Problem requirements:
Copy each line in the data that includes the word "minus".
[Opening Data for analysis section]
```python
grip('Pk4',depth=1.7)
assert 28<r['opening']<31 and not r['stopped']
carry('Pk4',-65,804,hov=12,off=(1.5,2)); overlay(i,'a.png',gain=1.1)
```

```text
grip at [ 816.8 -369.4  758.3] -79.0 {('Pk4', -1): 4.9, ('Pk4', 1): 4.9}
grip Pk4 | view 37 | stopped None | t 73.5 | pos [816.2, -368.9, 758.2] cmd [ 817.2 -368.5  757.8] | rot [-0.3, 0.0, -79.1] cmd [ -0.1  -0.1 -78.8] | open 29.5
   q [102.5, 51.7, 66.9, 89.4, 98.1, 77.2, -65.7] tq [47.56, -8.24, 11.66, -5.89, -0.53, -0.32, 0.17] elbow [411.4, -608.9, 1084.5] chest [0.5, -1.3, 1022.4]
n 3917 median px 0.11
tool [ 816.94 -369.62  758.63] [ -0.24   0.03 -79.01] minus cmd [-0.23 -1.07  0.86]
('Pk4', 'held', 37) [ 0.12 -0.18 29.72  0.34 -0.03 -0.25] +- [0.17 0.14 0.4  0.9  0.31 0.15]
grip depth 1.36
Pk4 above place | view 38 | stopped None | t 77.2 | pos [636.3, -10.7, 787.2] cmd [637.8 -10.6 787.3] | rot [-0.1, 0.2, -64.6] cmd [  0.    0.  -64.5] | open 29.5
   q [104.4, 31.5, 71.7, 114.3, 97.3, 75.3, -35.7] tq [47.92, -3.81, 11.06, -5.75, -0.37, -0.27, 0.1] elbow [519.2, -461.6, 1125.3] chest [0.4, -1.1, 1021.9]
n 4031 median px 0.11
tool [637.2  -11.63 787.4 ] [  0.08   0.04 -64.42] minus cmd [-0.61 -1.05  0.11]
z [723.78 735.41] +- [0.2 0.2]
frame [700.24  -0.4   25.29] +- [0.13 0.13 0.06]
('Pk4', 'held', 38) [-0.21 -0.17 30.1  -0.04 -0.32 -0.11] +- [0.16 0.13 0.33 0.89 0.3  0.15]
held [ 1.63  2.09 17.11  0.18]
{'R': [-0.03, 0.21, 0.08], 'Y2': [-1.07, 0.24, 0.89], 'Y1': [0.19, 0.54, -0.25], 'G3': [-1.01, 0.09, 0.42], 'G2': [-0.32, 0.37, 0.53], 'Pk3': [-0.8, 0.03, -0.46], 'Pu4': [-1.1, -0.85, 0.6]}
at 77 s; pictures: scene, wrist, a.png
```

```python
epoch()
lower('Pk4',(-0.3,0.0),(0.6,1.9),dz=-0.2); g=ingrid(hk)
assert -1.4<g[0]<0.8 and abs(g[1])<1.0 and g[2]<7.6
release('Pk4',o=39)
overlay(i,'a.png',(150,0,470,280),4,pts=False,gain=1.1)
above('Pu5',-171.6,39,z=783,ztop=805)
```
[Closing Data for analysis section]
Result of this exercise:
tool [ 816.94 -369.62  758.63] [ -0.24   0.03 -79.01] minus cmd [-0.23 -1.07  0.86]
tool [637.2  -11.63 787.4 ] [  0.08   0.04 -64.42] minus cmd [-0.61 -1.05  0.11]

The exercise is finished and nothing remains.